Вокульский припал лицом к земле. Ему казалось, что каждая слеза уносит из его сердца частицу боли, разочарования и отчаяния. Расстроенная мысль начала приходить в равновесие. Он уже отдавал себе отчет в происходящем и понимал, что в минуту горя, когда все, казалось, его предало, ему остались верны земля, простой человек и бог.
Понемногу он успокаивался, рыдания все реже разрывали ему грудь, он ощутил слабость во всем теле и крепко заснул.
Светало, когда он проснулся; он сел, протер глаза, увидел подле себя стрелочника и все вспомнил.
- Долго я спал? - спросил он.
- С четверть часика... или с полчаса... - ответил стрелочник.
"Черт побери, бешенство у меня начинается, что ли?.."

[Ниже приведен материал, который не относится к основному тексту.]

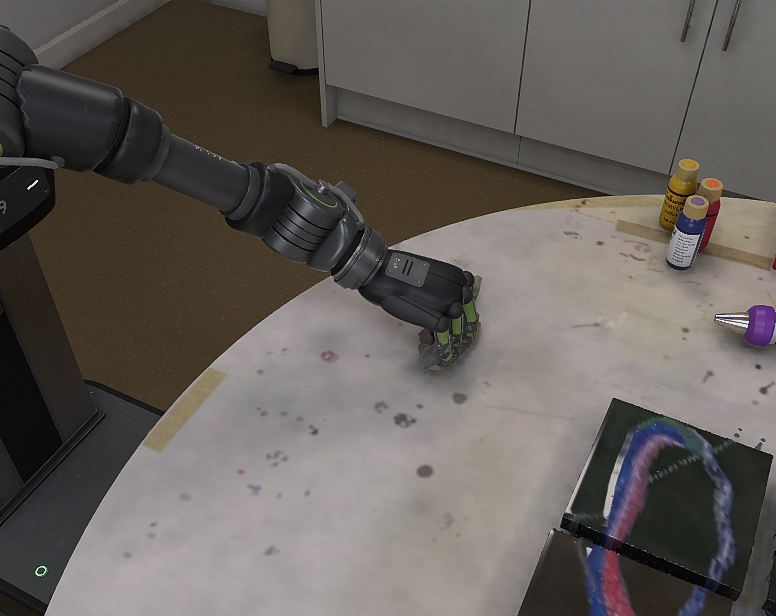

Вдруг он увидел вдали два огонька, медленно приближавшиеся к нему; позади них виднелась какая-то черная глыба, за которою густым снопом тянулись искры.
Поезд!..
И ему представилось, что это тот самый поезд, в котором едет панна Изабелла. Он снова увидел вагон, тусклый свет фонаря, завешенного голубым камлотом, и в углу панну Изабеллу в объятиях Старского...
- Люблю... люблю... - прошептал он. - Не могу забыть...
Сердце его сжала такая мука, для которой на человеческом языке названия нет. Все терзало его - усталая мысль, наболевшее чувство, раздавленная воля, самое существование... И внезапно его охватило уже не желание, а неистовая жажда смерти.
Поезд медленно приближался. Вокульский, не отдавая себе отчета в том, что делает, бросился на рельсы. Он дрожал, зубы его стучали, обеими руками он ухватился за шпалы, в рот ему набился песок... На пути упал свет фонарей, рельсы тихо дребезжали под колесами паровоза...
- Господи, помилуй меня и спаси... - прошептал он и закрыл глаза.
Вдруг на него пахнуло теплом, и в то же мгновение что-то с силой рвануло его и столкнуло с рельсов... Поезд пронесся в нескольких дюймах от его головы, обдав паром и горячим пеплом. На миг он потерял сознание, а когда очнулся, увидел какого-то человека, который придавил ему коленом грудь и держал его за руки.
- Что ж это вы, ваша милость, задумали?.. - говорил человек. - Где ж это видано!.. Господь бог...
Он не договорил. Вокульский столкнул его с себя, схватил за шиворот и швырнул наземь.
- Чего тебе нужно, подлец?.. - закричал он.
- Ваша... ваша милость... да ведь я Высоцкий...
- Высоцкий?.. Высоцкий?.. - повторил Вокульский. - Врешь. Высоцкий в Варшаве...
- Я брат его, стрелочник. Ваша милость сами изволили устроить меня сюда еще в прошлом году, после пасхи... Ну мог ли я смотреть на такую беду?" Да и запрещается у нас на дороге под машину лезть...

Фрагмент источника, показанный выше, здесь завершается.